Thursday, October 16, 2014

AT LAST: A Tribute to Etta James

Review of AT LAST: A Tribute to Etta James
Written and directed by Jackie Taylor 
Co-director Daryl D. Brooks, Musical Director Robert Reddrick
Through December 28, 2014
At the Black Ensemble Theater in Chicago

"Etta James. Etta James, Etta James, I gotta have my Etta James." This refrain is repeated over and over again in an almost ritualized fashion evoking the great singer of blues, jazz, country blues, soul, rock and roll, and just about anything else that was thrown at her in Jackie Taylor's dramatized revue AT LAST: A TRIBUTE TO ETTA JAMES at the Black Ensemble Theater in Chicago.

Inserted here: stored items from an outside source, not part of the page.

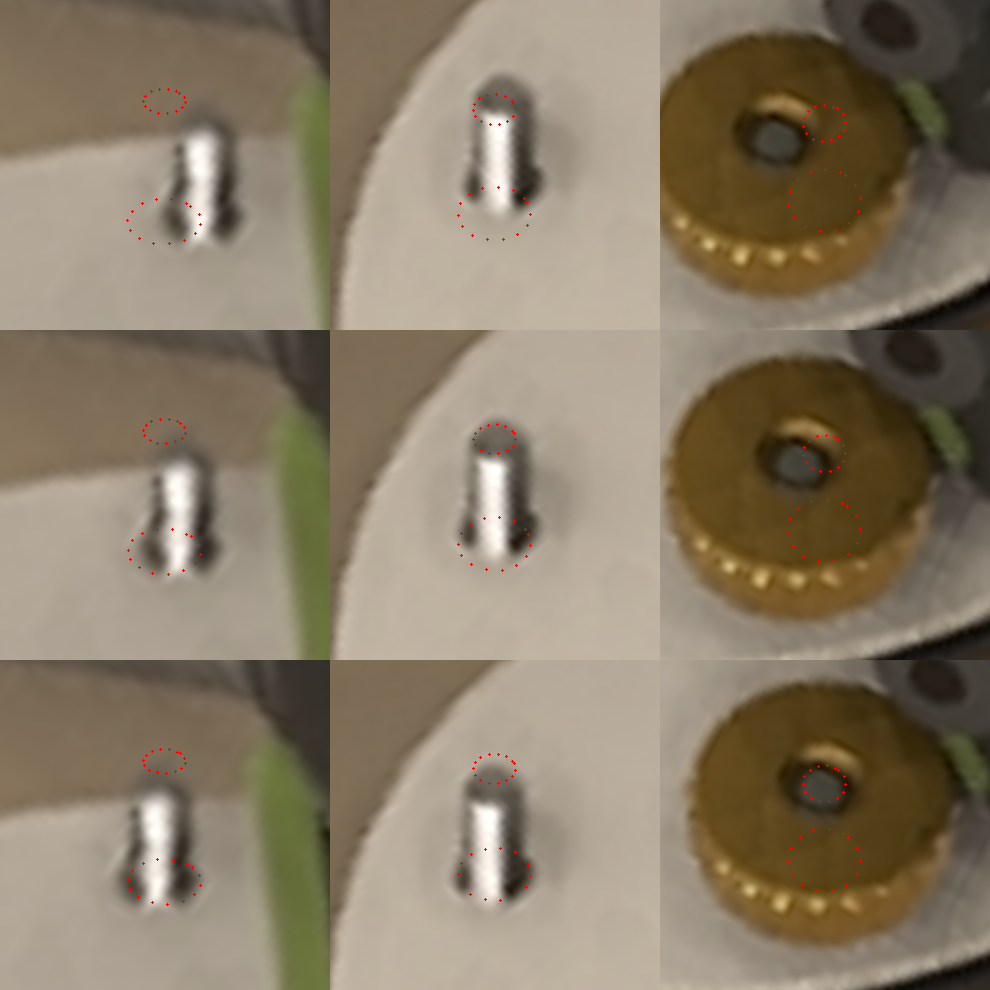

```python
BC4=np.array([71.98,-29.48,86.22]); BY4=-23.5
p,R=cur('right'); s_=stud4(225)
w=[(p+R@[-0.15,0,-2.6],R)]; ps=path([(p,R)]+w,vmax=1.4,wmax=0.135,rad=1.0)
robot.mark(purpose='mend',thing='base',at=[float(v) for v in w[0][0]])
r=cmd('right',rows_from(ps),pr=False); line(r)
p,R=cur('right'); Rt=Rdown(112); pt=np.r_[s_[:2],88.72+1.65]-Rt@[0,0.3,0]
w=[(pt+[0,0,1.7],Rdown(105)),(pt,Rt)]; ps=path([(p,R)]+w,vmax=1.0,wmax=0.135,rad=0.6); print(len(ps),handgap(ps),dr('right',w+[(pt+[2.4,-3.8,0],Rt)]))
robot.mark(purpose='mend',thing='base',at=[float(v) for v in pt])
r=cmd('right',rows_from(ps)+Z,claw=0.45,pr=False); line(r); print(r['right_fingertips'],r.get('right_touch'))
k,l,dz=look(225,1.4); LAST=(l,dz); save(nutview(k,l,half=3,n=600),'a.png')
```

The show posits the many Etta James' and has five wonderful singers portraying each of her multi-dimensions played by Candace Edwards, Arzula Gardner Melanie McCullogh, Alanna Taylor, and Yahdina Udeen. Each has a different aspect of her personality and each has her own incredible singing voice. One who is more soulful, to one who is more gutsy, to one who is more childlike, to one who is more bluesy, and to one who is a more straight-ahead composite of all them. And the women explore the many personalities behind the songs at the prodding and demanding of one Ms. Real. She insists that they are all brought together to understand and pay tribute to the great person that they all represent.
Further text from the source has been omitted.